Regan, I am so sorry to hear this news. As far as information sources, there are outs of poor ones out there.
Anything from medscape will contain the best information from the experts. If you can manage to get through the jargon, you will be better informed that anyone short of an oncologist (I am only half kidding). Here are two to get you started, but there may be more there.
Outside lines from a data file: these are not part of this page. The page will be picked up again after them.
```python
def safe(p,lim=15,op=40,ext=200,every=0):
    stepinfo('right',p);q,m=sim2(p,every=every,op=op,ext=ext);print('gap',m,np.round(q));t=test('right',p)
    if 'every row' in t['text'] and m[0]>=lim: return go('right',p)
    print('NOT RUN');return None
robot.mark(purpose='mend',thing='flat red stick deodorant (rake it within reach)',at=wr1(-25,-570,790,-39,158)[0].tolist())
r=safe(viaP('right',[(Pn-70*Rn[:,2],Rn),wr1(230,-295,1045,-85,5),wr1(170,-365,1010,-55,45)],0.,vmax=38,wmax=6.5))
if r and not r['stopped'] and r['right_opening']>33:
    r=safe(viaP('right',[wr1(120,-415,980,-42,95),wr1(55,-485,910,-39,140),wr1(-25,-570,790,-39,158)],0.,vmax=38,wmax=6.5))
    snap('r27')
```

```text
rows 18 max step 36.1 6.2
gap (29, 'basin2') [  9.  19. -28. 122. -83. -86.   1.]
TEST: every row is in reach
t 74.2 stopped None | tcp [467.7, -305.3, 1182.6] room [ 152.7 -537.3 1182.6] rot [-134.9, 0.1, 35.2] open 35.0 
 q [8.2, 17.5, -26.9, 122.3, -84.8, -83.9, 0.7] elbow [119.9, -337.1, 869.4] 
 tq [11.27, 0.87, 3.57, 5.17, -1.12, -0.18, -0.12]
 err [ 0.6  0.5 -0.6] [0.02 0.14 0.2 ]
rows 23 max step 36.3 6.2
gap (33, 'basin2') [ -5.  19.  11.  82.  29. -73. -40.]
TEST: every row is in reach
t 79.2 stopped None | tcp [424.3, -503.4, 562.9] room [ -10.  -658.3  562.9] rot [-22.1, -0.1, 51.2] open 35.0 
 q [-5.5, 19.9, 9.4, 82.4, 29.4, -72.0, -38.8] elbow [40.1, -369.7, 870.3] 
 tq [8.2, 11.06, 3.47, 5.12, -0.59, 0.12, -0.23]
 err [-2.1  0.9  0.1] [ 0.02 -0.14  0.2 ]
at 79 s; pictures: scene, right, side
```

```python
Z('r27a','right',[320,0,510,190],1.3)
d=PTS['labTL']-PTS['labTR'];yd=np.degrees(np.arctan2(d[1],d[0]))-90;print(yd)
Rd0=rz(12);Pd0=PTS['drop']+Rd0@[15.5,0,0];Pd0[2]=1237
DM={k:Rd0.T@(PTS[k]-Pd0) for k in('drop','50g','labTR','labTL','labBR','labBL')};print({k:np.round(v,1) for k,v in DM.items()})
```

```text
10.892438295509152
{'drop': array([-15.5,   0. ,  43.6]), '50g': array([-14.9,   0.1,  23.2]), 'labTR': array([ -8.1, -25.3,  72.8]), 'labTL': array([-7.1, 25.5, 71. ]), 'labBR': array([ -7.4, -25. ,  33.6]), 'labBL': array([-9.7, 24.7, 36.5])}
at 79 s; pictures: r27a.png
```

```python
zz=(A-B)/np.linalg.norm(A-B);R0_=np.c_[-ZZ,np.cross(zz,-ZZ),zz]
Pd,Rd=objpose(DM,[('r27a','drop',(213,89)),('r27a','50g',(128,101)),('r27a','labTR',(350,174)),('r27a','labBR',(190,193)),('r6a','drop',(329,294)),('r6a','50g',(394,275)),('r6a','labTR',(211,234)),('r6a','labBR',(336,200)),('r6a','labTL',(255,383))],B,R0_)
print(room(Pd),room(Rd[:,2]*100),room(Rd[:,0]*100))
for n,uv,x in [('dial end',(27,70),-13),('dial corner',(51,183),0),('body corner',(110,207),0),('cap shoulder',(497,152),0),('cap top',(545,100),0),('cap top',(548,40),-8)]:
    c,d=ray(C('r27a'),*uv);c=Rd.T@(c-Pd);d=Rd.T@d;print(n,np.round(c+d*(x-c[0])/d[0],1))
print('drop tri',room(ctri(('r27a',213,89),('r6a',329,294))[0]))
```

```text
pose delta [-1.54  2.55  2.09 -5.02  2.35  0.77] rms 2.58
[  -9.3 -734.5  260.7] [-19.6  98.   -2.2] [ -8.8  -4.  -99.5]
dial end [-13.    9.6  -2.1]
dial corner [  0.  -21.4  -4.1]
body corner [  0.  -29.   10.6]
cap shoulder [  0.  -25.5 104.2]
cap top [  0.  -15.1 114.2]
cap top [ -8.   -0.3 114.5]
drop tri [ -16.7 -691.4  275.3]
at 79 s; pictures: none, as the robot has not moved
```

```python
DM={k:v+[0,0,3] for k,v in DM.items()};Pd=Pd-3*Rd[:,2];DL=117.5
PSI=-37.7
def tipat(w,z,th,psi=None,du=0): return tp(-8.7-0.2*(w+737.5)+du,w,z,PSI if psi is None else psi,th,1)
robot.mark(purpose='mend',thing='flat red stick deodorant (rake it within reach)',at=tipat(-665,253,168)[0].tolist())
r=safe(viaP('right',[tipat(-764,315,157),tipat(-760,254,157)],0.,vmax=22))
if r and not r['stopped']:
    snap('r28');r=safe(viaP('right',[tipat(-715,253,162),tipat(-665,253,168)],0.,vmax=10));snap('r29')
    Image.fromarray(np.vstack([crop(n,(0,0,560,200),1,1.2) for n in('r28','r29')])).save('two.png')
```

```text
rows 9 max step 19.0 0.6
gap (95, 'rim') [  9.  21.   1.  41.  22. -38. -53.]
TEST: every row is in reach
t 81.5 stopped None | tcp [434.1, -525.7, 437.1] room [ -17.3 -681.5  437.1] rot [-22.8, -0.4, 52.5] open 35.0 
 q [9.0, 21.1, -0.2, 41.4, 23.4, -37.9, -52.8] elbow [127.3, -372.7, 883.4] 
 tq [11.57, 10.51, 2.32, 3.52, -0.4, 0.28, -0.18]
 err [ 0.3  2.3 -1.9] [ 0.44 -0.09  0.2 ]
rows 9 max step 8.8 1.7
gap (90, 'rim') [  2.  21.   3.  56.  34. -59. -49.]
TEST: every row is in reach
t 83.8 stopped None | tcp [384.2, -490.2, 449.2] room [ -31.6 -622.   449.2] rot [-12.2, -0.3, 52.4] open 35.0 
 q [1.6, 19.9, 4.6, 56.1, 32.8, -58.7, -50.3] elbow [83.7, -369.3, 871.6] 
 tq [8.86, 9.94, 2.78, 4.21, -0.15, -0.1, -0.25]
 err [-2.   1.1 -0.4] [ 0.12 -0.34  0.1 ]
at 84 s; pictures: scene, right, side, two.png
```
As far as food choices, IMHO you would be better served paying extremely close attention to your chemos. It might be helpful to learn everything you can about how your particular chemo works and what are the appropriate dosages for your situation (once you fuly understand it). Do not assume your oncologist has read the latest research papers. If you find a recent paper (in a real journal) showing that a different chemo has been giving better results, or maybe combination approach has recently been showing promise. If the paper is especially releveant to your exact type of breast cancer, then bring it in to show your oncologist to get his opinion. Dont be afraid to ask him questions on how he is determining the dosage or the drug, and then double check to see if this is current best practices. No one has the time to investigate your specific condition like you do. Obviously you should not be antagonistic or pushy, but a few intelligent questions will not be unwelcome, but might even be refreshing.

Joe Beck said...

As far as vitamins, I have not investigated this in depth, but I have heard of reports that large amunts if vitamins are more likely to help the cancer rather than help your immune system.
Rapidly growing cells (such as cancer) are more in need of nutrition than the more slowly growing cells in your body. Also extra amounts of antioxidants, such as vitamin C, can actually help protect the cancer from your immune system which uses oxidative damage to attack the cancer (antioxidants reduce oxidative damage you see).
This is all the more reason to focus on the medications rather than nutritional approaches.
Feel free to show me any papers or other sources if you want my opinion on them. I am not an oncologist or even a medical doctor, but I do have extensive experience in cell biology, receptor biology and pharmacology.

Anonymous said...

Maybe it's just an "It can't happen to me." kind of thing, but I just feel like it's going to work out.
I know that's not the useful sort of info you are looking for, but I hope it helps.


Barbara said...

What a brave and beautiful post! I found my way to your blog some time ago through my friend Nina's blog, and I love reading (and seeing) your adventures in Denmark and your delightful boys. Please know that your loyal readers out here in cyberspace are thinking of you and your family and wishing you all the best.

Susie said...

I was so sorry to read about your cancer diagnosis. I pray the next few days bring answers and some reassurance that you will be beat this. You've been through two natural births, heck, you can do anything :)
Thank you for your vulnerability in your posts. I have only one woman I know through another friend that has fought cancer. She was diagnosed as stage four, but made it and is strong today and doing well (with three little ones). We're praying for you and Greg and hope that your weekend flies by and you're able to get answers soon. Hugs from Wisconsin!

greg|regan said...

Erik, Nina, Joe, Lucas, Barbara, and Susie,

Thank you for your words! Sorry it's taken me so long to say thank you!